Embora o art. 32, caput, do CPP, afirme que o necessitado deve comprovar a sua pobreza, entendemos que basta a sua alegação neste sentido, o que não impede a sua responsabilização criminal no caso de restar apurada a prática de alguma declaração falsa. Assim como ocorre na melhor interpretação do art. 5º, LXXIV, da Constituição Federal, deve ser dado o devido crédito à afirmação do necessitado. Lembre-se que o mencionado dispositivo constitucional afirma que o Estado prestará assistência jurídica integral e gratuita aos que comprovarem insuficiência de recurso, mas, ainda assim, não se pode presumir que seja falsa a declaração de miserabilidade apresentada pelo necessitado. Nesse sentido, não custa lembrar e aplicar por analogia à norma do art. 99, § 3º, do Código de Processo Civil, que, corretamente, dispõe o seguinte: presume-se verdadeira a alegação de insuficiência deduzida exclusivamente por pessoa natural.

Não obstante a redação do art. 32, § 1º, do CPP, também convém adotar por analogia o art. 98, caput, do Código de Processo Civil, segundo o qual a pessoa natural ou jurídica, brasileira ou estrangeira, com insuficiência de recursos para pagar as custas, as despesas processuais e os honorários advocatícios tem direito à gratuidade da justiça, na forma da lei. Portanto, não tendo o ofendido condição de pagar as custas, as despesas processuais e os honorários advocatícios, sem privar-se dos recursos indispensáveis ao próprio sustento ou da sua família, deve a Defensoria Pública atuar em seu favor, ficando, assim, absolutamente dispensada a prova de miserabilidade indicada no art. 32, § 2º, do CPP.

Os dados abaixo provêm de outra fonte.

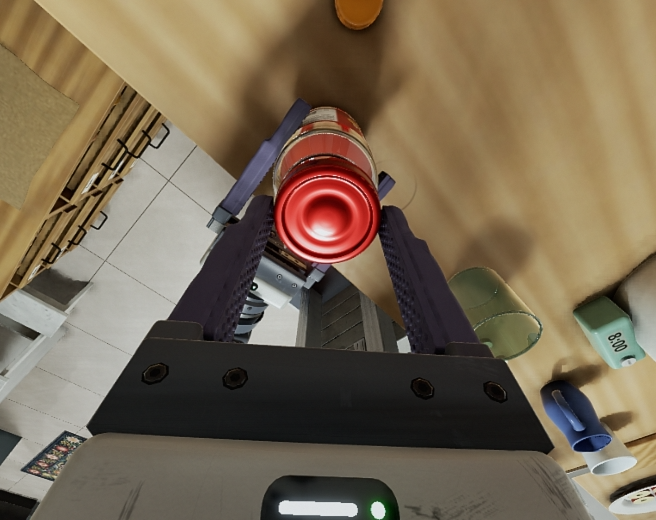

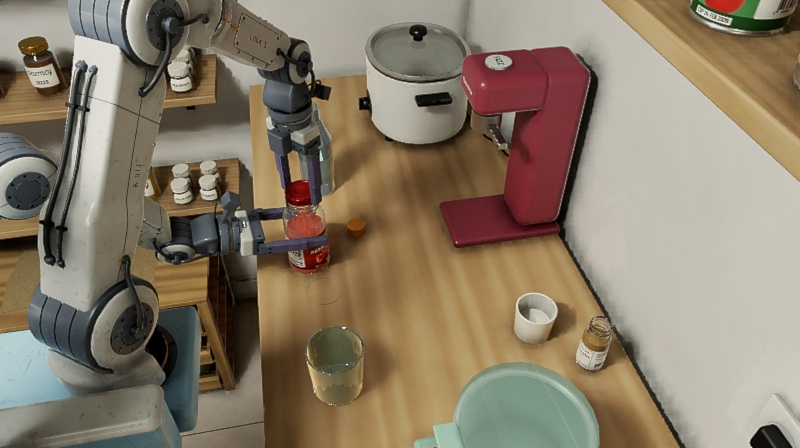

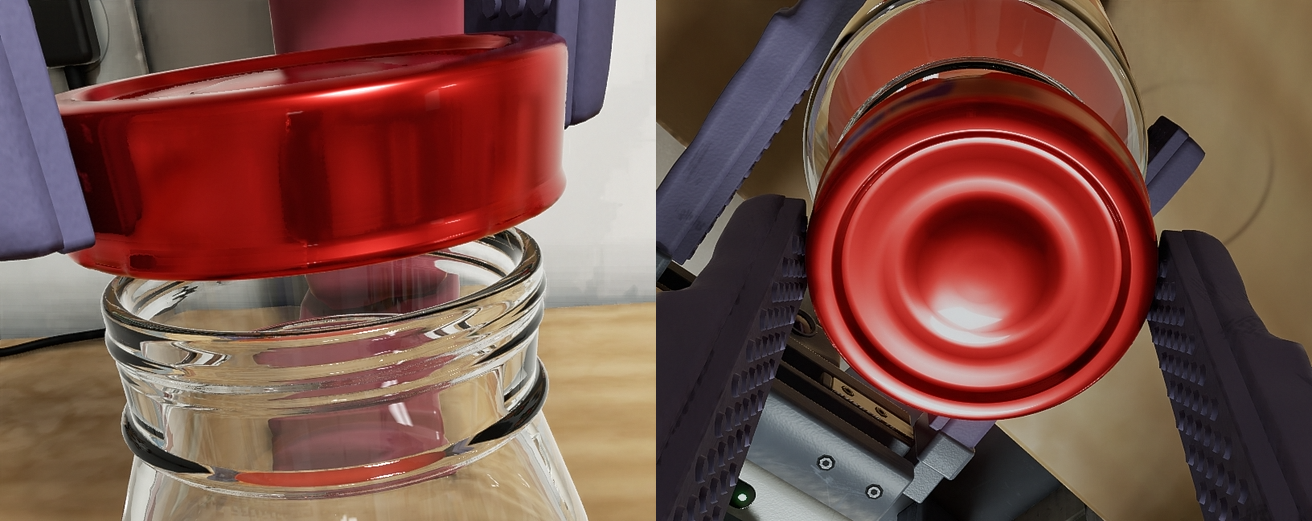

O fato de o art. 68, caput, do CPP, conferir legitimidade ao Ministério Público para atuar em favor do pobre, seja no processo cível de conhecimento, seja no processo cível de execução, apenas encontra justificativa histórica, já que se trata da redação original do CPP, muito anterior à Constituição Federal e muito anterior a criação das Defensorias Públicas em todos os estados brasileiros. Em outras palavras, nos dias de hoje, nada justifica a atuação do Ministério Público, devendo a Defensoria Pública atuar em favor do pobre no juízo cível.

Na verdade, ocorreu a chamada inconstitucionalidade progressiva, ou seja, à medida em que as Defensorias Públicas foram sendo criadas nos estados, o art. 68, caput, do CPP, foi ficando incompatível com o texto constitucional. Atualmente, tendo sido criadas as Defensorias Públicas em todos os estados, a legitimidade que foi inicialmente conferida para o Ministério Público foi totalmente transferida para a Defensoria Pública.